Most chip makers agree, Moore’s law fizzled out. Or is in the process of fizzling out. The cost curve turned out to go exponentially upward on dies below 4nm. There’s slow progress but it looks like the next big breakthrough would have to be via quantum physics.
This is why the marketing and engineering switched from faster processors to multiple core processors. Clock speed isn’t King anymore. Now it’s cores, cores, cores!
You also have the very real economic problem of power sources. That’s why much of the compute power did a 180 and went back to the mainframe model in many ways, with virtualization.
Or to put it another way, to do what you’re envisioning you either cram a supercomputer in a car, or you REALLY trust its link back to the big computer in the sky... neither of which is a trivial problem, considering I live where cell coverage dies three times on the way into the city and it’s probably the most robust RF data network anyone has yet built.
It’s probably a lot cheaper, resources wise, to just utilize the full potential custom designed computer in-between one’s ears, the augment it with smaller computers in the car that help make up for its known shortcomings.
Downside is, if the assistance is too good, it triggers one of the human brain’s shortcomings anyway. Inattention. We see it in highly automated aircraft, and we saw it in the Tesla driver’s death.
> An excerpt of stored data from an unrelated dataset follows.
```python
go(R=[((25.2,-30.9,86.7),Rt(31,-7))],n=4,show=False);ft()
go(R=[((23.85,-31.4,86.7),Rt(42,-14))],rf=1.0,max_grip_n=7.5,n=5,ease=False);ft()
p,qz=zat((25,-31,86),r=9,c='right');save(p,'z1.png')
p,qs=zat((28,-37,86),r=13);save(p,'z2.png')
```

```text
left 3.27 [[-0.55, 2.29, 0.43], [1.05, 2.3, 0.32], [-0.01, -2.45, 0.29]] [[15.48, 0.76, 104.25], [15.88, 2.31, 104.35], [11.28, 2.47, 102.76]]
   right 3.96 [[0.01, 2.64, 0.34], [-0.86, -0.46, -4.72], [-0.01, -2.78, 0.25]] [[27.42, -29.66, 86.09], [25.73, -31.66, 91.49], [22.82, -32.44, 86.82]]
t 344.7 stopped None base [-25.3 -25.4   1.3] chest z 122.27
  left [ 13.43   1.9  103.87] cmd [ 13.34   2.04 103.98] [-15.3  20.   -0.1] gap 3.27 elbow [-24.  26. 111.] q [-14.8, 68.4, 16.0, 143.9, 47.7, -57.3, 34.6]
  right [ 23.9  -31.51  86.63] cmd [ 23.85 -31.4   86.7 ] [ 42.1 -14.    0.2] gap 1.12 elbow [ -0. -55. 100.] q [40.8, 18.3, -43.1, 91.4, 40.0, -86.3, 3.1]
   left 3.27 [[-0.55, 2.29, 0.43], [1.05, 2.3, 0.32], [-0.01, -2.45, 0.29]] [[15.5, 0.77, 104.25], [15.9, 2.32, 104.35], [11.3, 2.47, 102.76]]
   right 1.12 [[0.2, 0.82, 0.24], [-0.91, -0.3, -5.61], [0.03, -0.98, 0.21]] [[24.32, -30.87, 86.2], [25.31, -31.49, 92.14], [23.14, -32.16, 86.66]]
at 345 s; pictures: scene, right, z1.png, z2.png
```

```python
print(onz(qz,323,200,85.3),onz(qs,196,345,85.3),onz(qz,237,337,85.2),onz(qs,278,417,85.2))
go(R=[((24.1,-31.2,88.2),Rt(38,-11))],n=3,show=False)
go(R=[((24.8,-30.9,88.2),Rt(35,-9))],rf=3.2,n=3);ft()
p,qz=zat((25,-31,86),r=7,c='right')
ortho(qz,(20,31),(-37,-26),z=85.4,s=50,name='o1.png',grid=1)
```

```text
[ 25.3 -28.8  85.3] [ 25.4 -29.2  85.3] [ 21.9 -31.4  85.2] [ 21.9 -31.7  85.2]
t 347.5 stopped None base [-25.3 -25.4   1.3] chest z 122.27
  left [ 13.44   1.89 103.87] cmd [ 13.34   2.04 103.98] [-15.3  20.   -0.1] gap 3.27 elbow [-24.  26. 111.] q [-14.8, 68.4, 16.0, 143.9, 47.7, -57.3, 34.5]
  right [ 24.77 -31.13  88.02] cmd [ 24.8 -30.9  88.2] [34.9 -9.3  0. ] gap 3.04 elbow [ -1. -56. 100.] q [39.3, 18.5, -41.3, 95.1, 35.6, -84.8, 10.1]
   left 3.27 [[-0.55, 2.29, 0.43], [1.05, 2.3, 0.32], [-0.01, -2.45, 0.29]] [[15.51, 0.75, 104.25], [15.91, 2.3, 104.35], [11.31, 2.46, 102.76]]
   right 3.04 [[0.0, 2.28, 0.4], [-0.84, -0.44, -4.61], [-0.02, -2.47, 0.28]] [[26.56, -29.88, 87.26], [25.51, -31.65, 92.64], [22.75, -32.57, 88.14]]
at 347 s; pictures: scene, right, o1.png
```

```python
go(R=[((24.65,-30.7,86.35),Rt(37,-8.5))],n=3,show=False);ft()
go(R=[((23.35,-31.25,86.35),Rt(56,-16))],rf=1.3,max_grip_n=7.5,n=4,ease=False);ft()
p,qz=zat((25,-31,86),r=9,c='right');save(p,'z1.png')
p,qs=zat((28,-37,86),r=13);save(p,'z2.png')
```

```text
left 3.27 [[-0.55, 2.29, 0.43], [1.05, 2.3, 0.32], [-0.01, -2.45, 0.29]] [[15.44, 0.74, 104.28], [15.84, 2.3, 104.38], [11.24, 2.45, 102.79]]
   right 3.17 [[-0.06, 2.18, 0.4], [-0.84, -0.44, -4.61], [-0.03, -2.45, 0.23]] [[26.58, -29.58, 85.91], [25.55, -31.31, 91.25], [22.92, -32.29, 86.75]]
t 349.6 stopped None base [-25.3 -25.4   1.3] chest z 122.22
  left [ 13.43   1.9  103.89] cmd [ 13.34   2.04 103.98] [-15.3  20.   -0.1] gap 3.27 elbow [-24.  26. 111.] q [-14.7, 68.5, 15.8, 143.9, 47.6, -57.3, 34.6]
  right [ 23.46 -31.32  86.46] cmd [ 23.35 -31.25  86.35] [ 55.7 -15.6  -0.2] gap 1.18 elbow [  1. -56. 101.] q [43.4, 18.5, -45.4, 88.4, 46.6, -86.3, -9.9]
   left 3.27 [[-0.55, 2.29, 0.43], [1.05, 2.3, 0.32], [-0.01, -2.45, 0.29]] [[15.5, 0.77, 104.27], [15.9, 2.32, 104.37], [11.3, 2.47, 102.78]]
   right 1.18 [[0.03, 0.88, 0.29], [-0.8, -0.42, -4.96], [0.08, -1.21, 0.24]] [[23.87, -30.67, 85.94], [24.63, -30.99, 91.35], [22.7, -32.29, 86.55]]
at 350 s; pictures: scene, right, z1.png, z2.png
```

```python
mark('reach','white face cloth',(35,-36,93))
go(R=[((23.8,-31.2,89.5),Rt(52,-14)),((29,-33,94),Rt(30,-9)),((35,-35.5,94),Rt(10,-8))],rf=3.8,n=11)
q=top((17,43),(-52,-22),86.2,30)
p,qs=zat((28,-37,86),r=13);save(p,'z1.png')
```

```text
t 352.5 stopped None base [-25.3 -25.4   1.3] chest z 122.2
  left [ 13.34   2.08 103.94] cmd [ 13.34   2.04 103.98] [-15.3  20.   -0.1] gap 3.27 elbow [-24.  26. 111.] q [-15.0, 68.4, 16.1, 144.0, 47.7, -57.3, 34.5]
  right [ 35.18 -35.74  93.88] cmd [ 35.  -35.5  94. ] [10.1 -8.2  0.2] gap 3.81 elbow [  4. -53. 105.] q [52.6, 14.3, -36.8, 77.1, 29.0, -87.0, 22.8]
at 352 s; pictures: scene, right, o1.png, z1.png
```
But for whatever reason, demanding folks actually use the darn thing they’re blessed with, and then TESTING that they know how to use it, in cars anyway, is taboo.
That taboo-ness leads to the idea that self-driving cars are “better” because there’s so many wrecks.
The chess story is a great example. How many people don’t bother to play or learn chess because “the computer can always beat me anyway” even in low level chess games.
Society would get a lot more bang for the buck out of mandatory driver testing and training, but we won’t do it. Because that same brain brings emotional garbage along with it and thinks that would be “mean”.
If we treated airplanes like cars we’d just put someone in an airplane with their parents for 16 years and then six months of scaring the hell out of their parents who aren’t licensed as instructors and then cut them loose in the sky and say, “If they want professional instruction, it’s available...”
Yeah the new driver thing is changing a little bit, but they still log a lot of time with non-instructors who may or may not teach them correctly.
We even have dumb car commercials about it. Montages of dad or mom teaching the spawn and close calls and whew moments and then it’s time for the spawn to drive away in the “all-new Whizzbang 6000 with driver safety features”! Or with Giant Insurance Company Twenty “protecting” them. LOL.
Nobody seems to notice an hour on a skid pad with a real instructor would do them all more good than either product being marketed.